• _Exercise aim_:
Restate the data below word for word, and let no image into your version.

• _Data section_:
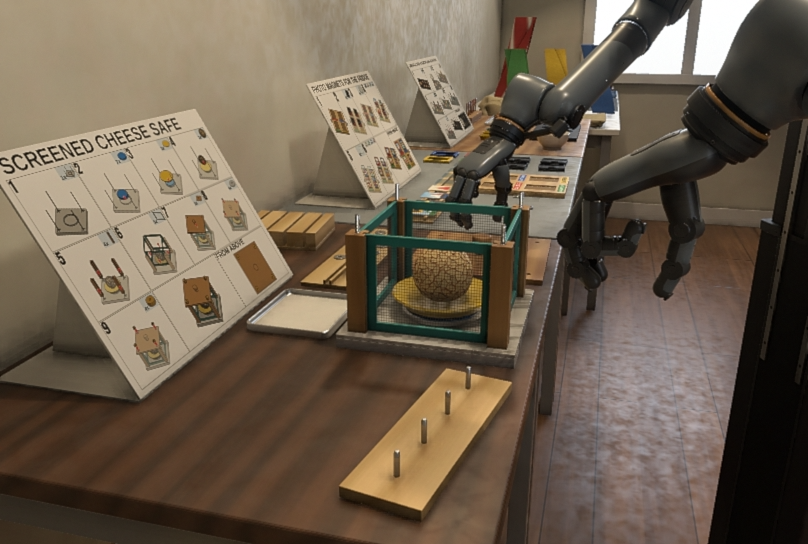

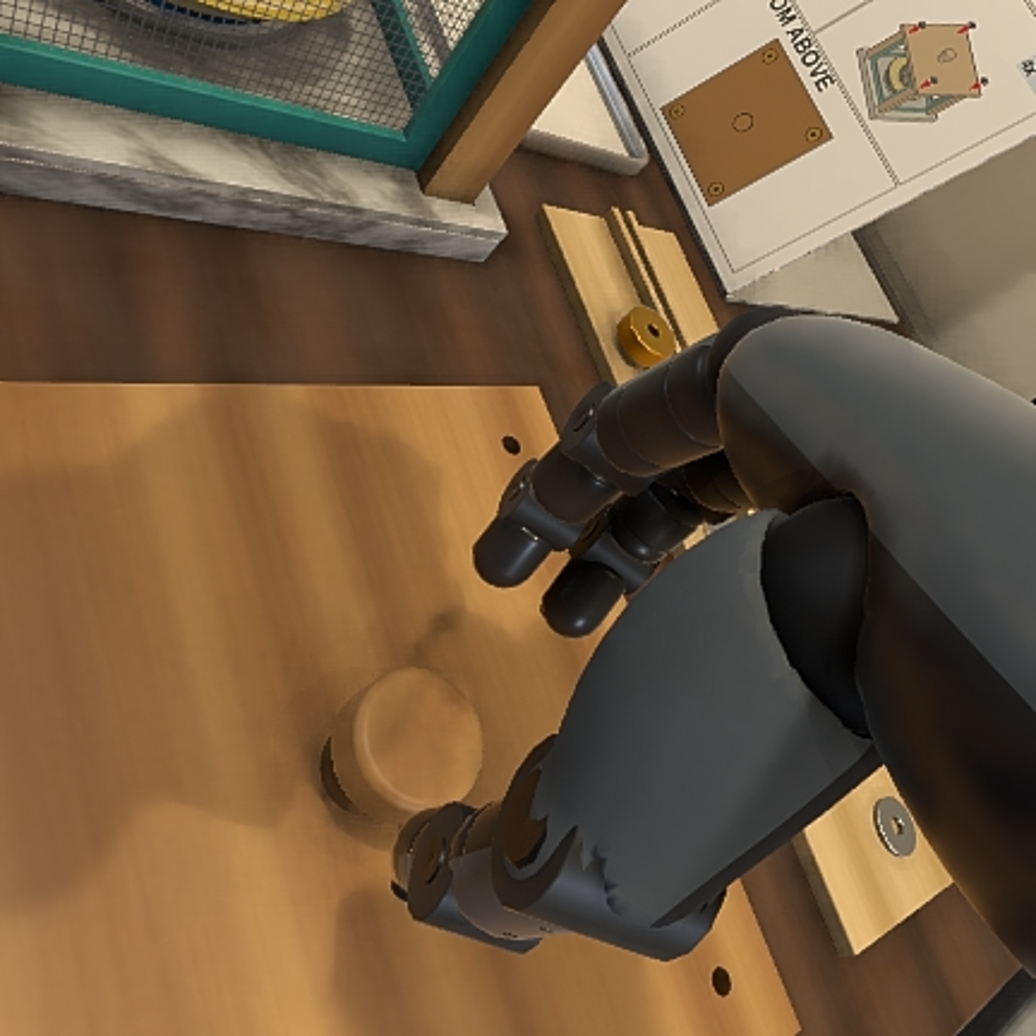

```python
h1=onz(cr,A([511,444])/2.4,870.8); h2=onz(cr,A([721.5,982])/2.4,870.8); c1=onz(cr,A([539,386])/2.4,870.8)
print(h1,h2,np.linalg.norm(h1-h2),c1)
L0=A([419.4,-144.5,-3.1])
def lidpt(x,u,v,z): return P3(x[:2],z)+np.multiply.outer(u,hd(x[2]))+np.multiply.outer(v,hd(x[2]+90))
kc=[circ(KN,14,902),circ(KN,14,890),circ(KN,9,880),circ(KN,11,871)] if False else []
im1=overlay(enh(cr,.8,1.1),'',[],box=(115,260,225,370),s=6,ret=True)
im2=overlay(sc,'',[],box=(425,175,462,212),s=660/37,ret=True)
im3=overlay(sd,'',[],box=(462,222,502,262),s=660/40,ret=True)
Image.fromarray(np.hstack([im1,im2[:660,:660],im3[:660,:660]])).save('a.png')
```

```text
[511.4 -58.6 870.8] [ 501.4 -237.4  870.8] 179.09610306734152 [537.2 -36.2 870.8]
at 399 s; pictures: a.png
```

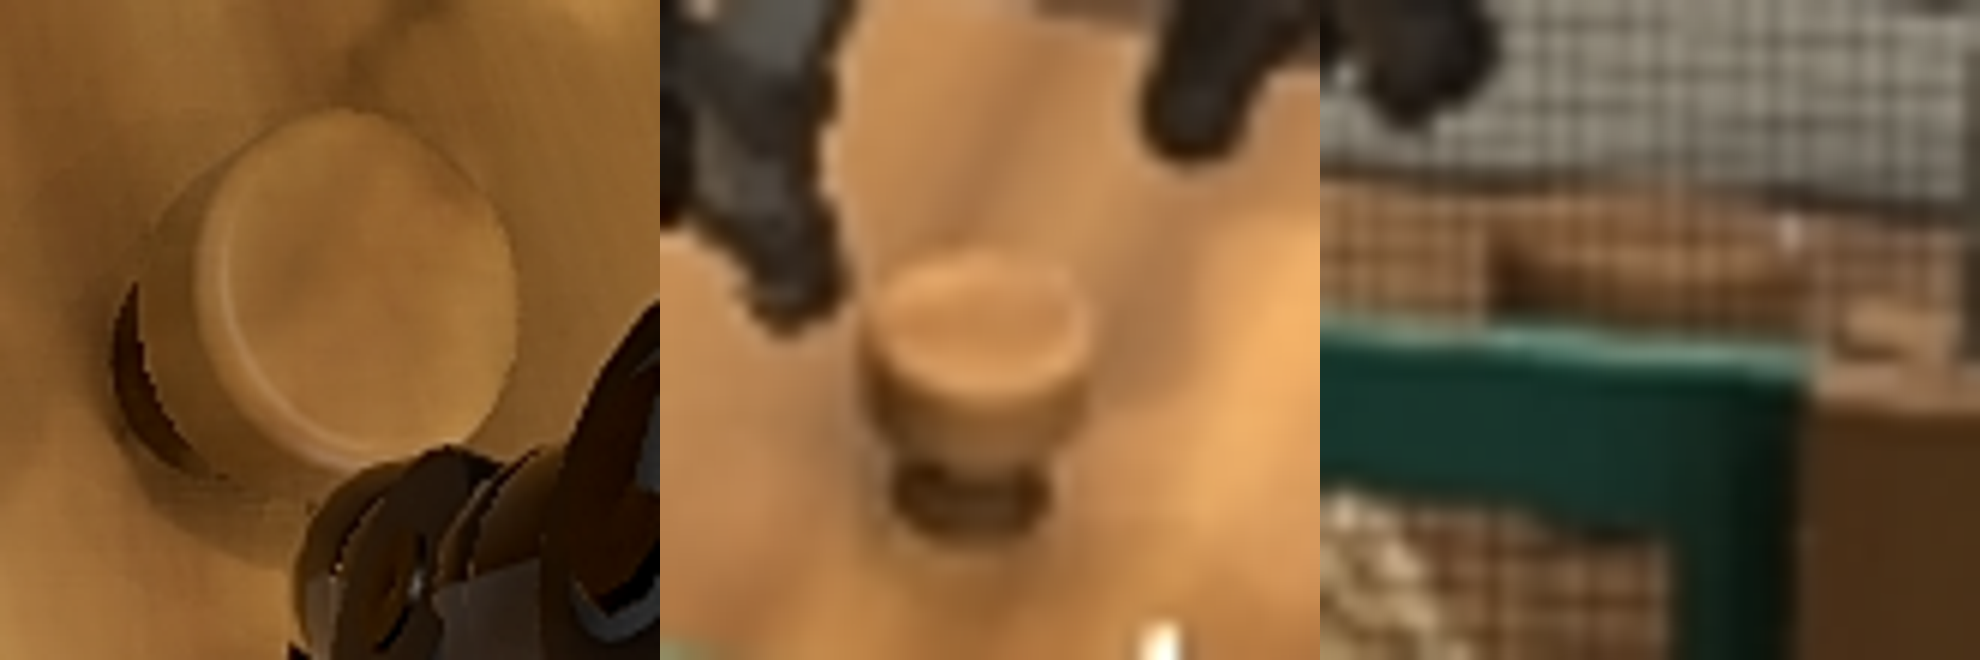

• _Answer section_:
```python
h1=onz(cr,A([511,444])/2.4,870.8); h2=onz(cr,A([721.5,982])/2.4,870.8); c1=onz(cr,A([539,386])/2.4,870.8)
print(h1,h2,np.linalg.norm(h1-h2),c1)
L0=A([419.4,-144.5,-3.1])
def lidpt(x,u,v,z): return P3(x[:2],z)+np.multiply.outer(u,hd(x[2]))+np.multiply.outer(v,hd(x[2]+90))
kc=[circ(KN,14,902),circ(KN,14,890),circ(KN,9,880),circ(KN,11,871)] if False else []
im1=overlay(enh(cr,.8,1.1),'',[],box=(115,260,225,370),s=6,ret=True)
im2=overlay(sc,'',[],box=(425,175,462,212),s=660/37,ret=True)
im3=overlay(sd,'',[],box=(462,222,502,262),s=660/40,ret=True)
Image.fromarray(np.hstack([im1,im2[:660,:660],im3[:660,:660]])).save('a.png')
```

```text
[511.4 -58.6 870.8] [ 501.4 -237.4  870.8] 179.09610306734152 [537.2 -36.2 870.8]
at 399 s; pictures: a.png
```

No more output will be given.